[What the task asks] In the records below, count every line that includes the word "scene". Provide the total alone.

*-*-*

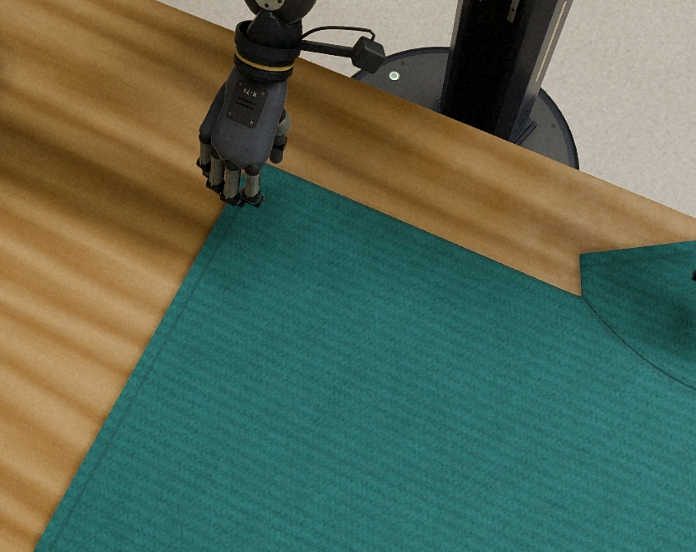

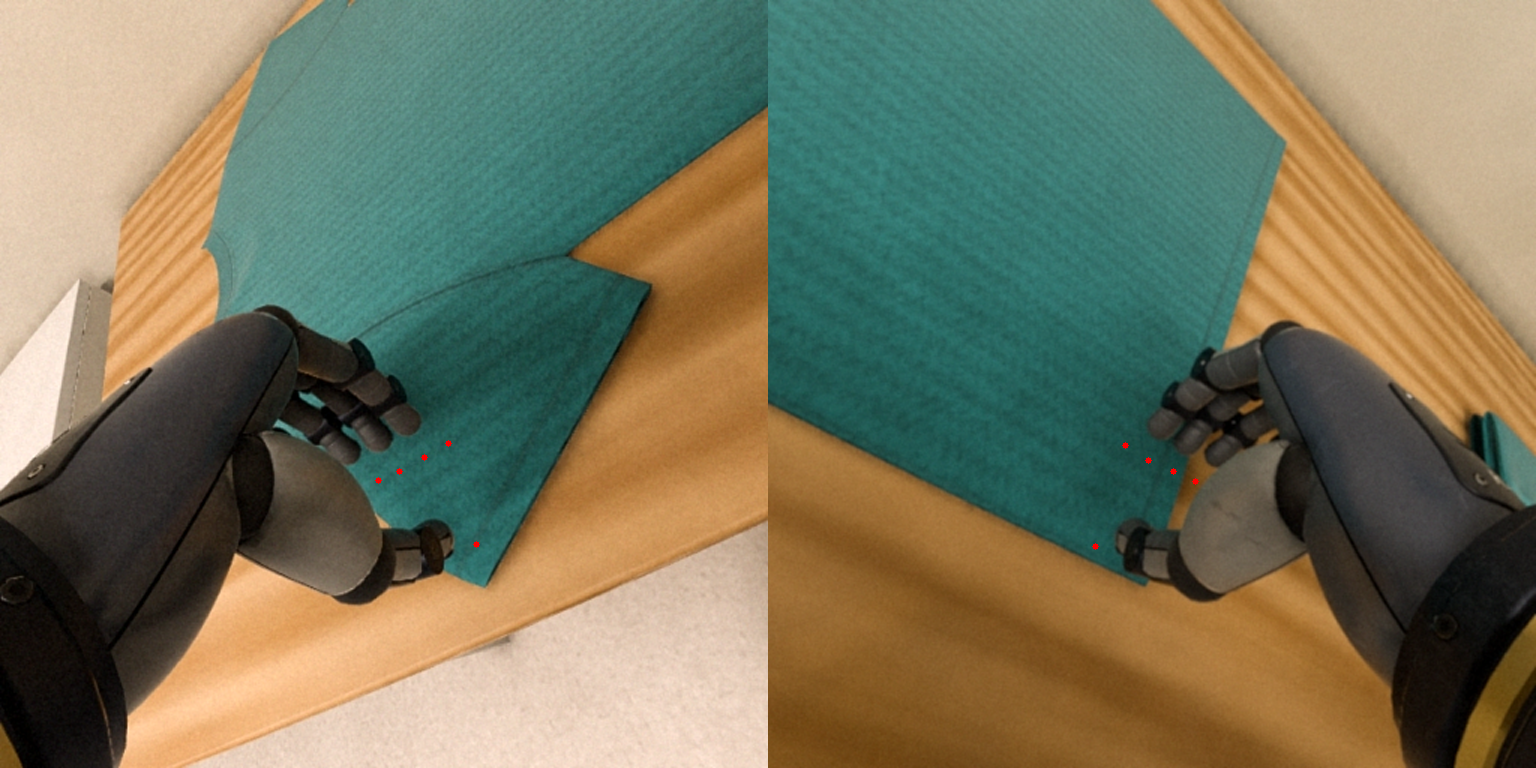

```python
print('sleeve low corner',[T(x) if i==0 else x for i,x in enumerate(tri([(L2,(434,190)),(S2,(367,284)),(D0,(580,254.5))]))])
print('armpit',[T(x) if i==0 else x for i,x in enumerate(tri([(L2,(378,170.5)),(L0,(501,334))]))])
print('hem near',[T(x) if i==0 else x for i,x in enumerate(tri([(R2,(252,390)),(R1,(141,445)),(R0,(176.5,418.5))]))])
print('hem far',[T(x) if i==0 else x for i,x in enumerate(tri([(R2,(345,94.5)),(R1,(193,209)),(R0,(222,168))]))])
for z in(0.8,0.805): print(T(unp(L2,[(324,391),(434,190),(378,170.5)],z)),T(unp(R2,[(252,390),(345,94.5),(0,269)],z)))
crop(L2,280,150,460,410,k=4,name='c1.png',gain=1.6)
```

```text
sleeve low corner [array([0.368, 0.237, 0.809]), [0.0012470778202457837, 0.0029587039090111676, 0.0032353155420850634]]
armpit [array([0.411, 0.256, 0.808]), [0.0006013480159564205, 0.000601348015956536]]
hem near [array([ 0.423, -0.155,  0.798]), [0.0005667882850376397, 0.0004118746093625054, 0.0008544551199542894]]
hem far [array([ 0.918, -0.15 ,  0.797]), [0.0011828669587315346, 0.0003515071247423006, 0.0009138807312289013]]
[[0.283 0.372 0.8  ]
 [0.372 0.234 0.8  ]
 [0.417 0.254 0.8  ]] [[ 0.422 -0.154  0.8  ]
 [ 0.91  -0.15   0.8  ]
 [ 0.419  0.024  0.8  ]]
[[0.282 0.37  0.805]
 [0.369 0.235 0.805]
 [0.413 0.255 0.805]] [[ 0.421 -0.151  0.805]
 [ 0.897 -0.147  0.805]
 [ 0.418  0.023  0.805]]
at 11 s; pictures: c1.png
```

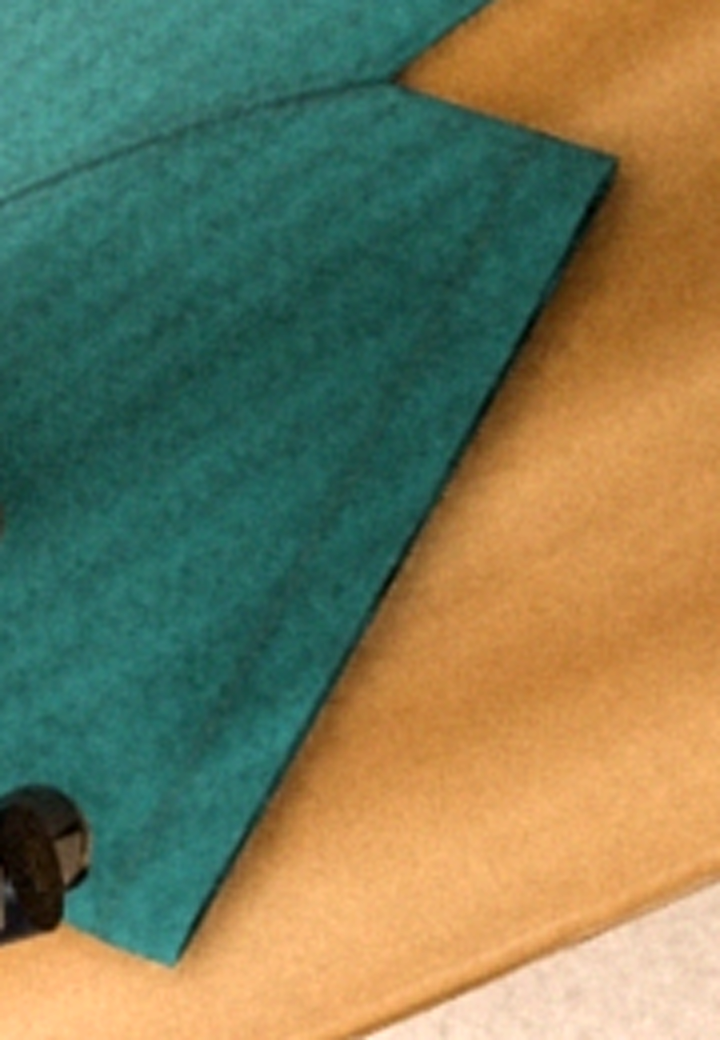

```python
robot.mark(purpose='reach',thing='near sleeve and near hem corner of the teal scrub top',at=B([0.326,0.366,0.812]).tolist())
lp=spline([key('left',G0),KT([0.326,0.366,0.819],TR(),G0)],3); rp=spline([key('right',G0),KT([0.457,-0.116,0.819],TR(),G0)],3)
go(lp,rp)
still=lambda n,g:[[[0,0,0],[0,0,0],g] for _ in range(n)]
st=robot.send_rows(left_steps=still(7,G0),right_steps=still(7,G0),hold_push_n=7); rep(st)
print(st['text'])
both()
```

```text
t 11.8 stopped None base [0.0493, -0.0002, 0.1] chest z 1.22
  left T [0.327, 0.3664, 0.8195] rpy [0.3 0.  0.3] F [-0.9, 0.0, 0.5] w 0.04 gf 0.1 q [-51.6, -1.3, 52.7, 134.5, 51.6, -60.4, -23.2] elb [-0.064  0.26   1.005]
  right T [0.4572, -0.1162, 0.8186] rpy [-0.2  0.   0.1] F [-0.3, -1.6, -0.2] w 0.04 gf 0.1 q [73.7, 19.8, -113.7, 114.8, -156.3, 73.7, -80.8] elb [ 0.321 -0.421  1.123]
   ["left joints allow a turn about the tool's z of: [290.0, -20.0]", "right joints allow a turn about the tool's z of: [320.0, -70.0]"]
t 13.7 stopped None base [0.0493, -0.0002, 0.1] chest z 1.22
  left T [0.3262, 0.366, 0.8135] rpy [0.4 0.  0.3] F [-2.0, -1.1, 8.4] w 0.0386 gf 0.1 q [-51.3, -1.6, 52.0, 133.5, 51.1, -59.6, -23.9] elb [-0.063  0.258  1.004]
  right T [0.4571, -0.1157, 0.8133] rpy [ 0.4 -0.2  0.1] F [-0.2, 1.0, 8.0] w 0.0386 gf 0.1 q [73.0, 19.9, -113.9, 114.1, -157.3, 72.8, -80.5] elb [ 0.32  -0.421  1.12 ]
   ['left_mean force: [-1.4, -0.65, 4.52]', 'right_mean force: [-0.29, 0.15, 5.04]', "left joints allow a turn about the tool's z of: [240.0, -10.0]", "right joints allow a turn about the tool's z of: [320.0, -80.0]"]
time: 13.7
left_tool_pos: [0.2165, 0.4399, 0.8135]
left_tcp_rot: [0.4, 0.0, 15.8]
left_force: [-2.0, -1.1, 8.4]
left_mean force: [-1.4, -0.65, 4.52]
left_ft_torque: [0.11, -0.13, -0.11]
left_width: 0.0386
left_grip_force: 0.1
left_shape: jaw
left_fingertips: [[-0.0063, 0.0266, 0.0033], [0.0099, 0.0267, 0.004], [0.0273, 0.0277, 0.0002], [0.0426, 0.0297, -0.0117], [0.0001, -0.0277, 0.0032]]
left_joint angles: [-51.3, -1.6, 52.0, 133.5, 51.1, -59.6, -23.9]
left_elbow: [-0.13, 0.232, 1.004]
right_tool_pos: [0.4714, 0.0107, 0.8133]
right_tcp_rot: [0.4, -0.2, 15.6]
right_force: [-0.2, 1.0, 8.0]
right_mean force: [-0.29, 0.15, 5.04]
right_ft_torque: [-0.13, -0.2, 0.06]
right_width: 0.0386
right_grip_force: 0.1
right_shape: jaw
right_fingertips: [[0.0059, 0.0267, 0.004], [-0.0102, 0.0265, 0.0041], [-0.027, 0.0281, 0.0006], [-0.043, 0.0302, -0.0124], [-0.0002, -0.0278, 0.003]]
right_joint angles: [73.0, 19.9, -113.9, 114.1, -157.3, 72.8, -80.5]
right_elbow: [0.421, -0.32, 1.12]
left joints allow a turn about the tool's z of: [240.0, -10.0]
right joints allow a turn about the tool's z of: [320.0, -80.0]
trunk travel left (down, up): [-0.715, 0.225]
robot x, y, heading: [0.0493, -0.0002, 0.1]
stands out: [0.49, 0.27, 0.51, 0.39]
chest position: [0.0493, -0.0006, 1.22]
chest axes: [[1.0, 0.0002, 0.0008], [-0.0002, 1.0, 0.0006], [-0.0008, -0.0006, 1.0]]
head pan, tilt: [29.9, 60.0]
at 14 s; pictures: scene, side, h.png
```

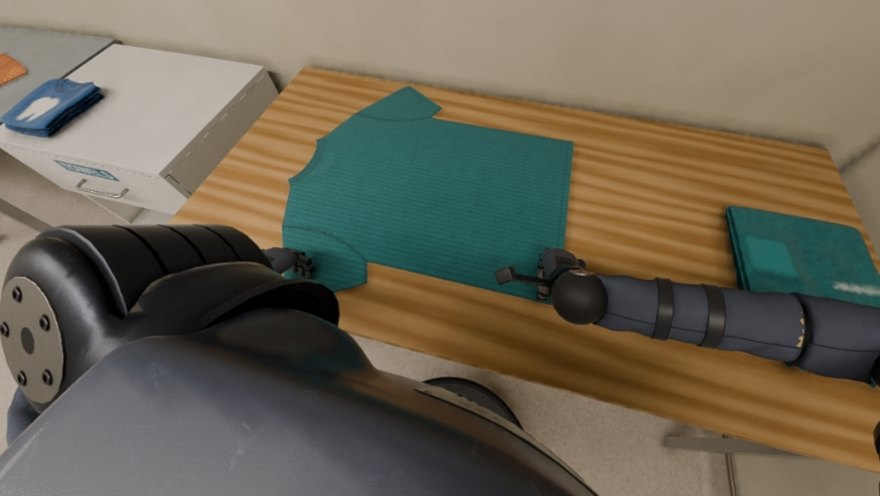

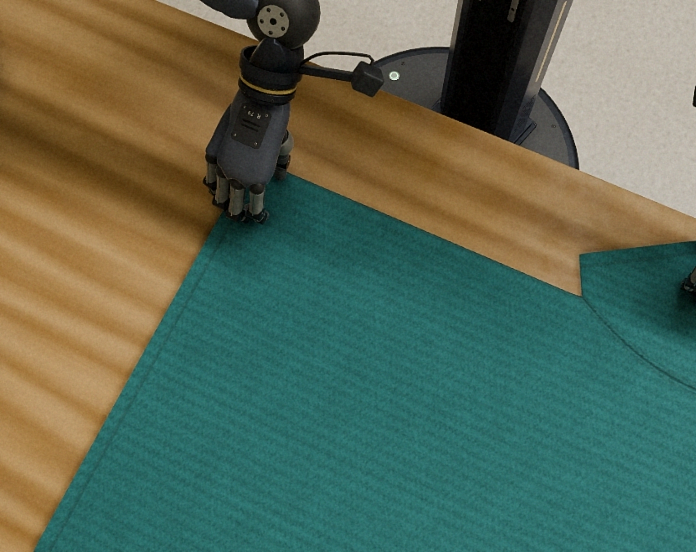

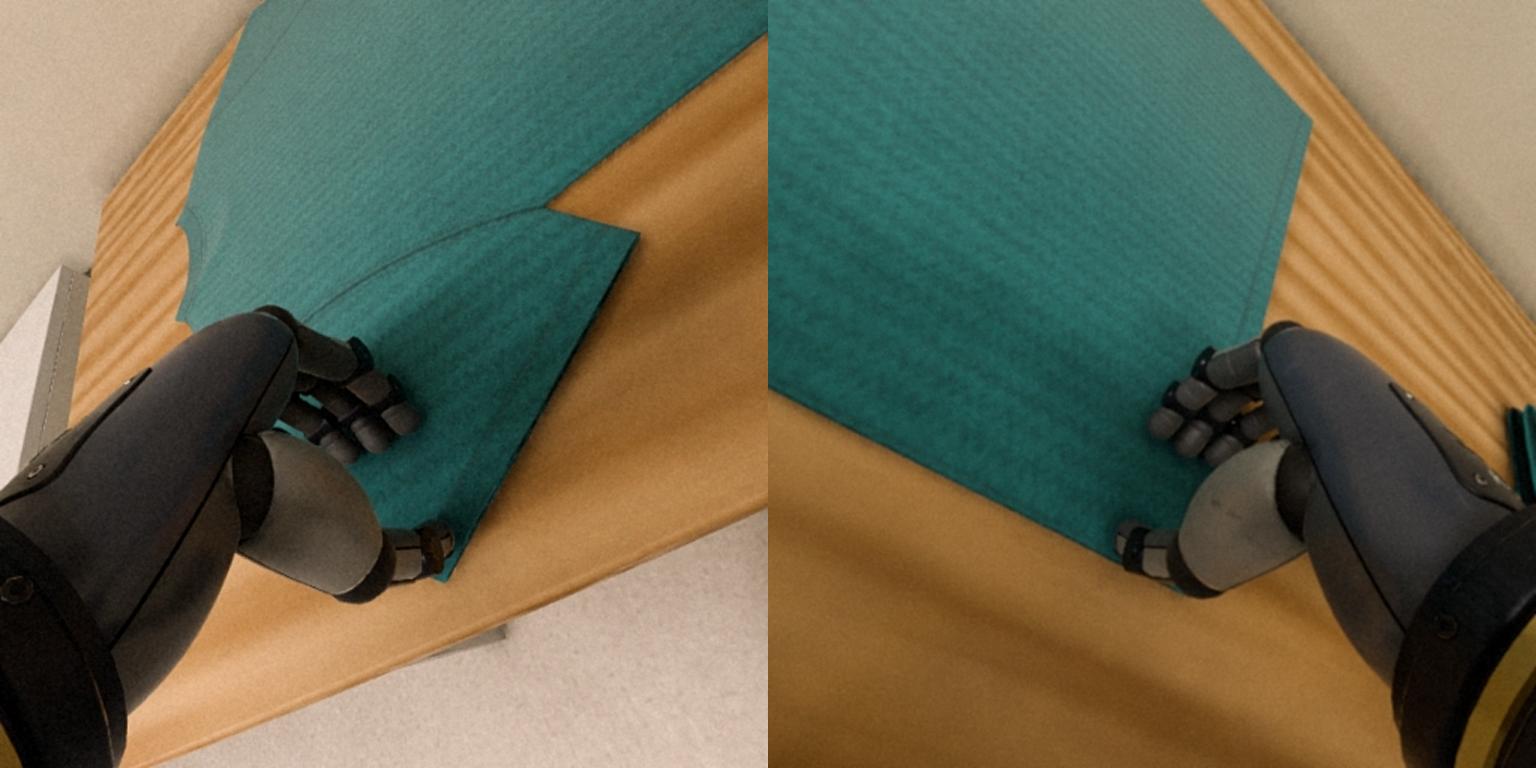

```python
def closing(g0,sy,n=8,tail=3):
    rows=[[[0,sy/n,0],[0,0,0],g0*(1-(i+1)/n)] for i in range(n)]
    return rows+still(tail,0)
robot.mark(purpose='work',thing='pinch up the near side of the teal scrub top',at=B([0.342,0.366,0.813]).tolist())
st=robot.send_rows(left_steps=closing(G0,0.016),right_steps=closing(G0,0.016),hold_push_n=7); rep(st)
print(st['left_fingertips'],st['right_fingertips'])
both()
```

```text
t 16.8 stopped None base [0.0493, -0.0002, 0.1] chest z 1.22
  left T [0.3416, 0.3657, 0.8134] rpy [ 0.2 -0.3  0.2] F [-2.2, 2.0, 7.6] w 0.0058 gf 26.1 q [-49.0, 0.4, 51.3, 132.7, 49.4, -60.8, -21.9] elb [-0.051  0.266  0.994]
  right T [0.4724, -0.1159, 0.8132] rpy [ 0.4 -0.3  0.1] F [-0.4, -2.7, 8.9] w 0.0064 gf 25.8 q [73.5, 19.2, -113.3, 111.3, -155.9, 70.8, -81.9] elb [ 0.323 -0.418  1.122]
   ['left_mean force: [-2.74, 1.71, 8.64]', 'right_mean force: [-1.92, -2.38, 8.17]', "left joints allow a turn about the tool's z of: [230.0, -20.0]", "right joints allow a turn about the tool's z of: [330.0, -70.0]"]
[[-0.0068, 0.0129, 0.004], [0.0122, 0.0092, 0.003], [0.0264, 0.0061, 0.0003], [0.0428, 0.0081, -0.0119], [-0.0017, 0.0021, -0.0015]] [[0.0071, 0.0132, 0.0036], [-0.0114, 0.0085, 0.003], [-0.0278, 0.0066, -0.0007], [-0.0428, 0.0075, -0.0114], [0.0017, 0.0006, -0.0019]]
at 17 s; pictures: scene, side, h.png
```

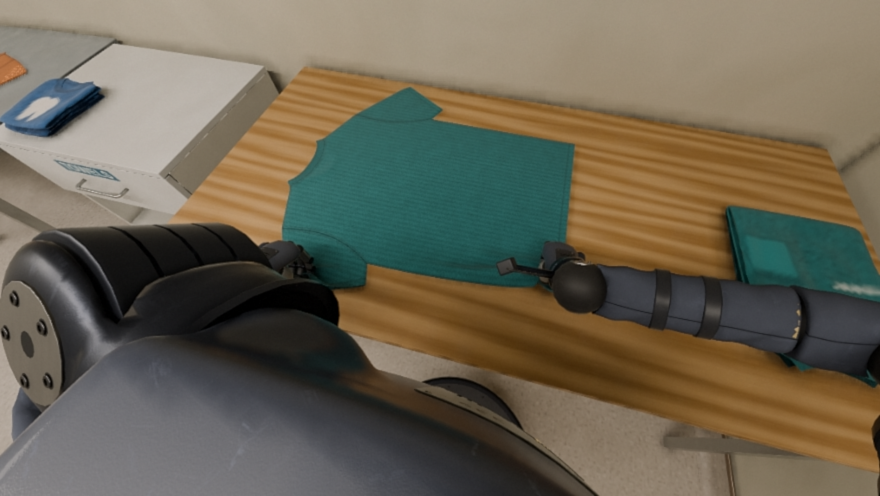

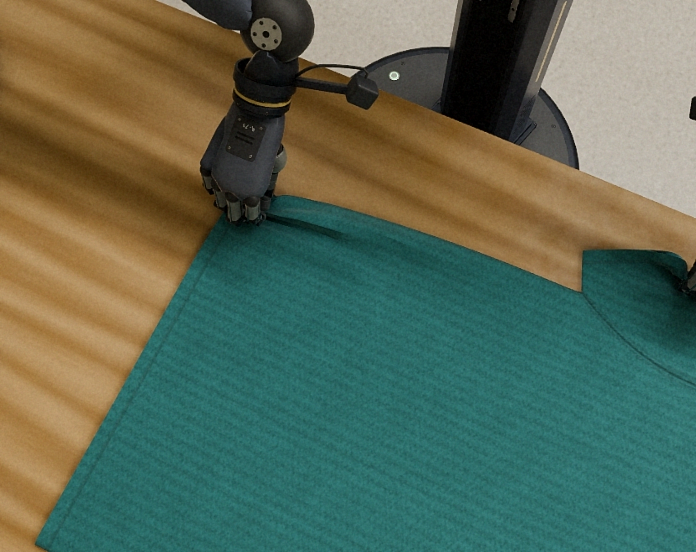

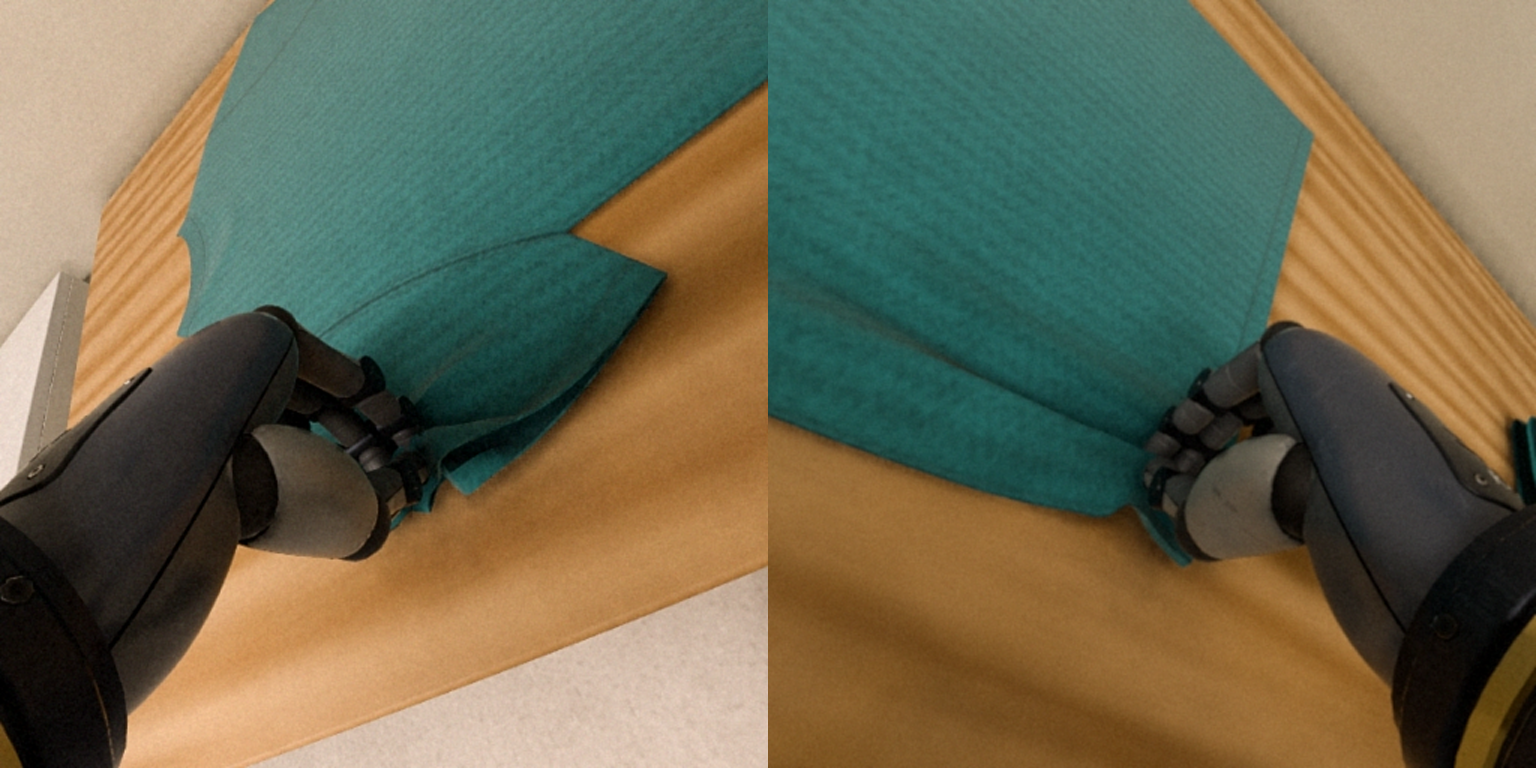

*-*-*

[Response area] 2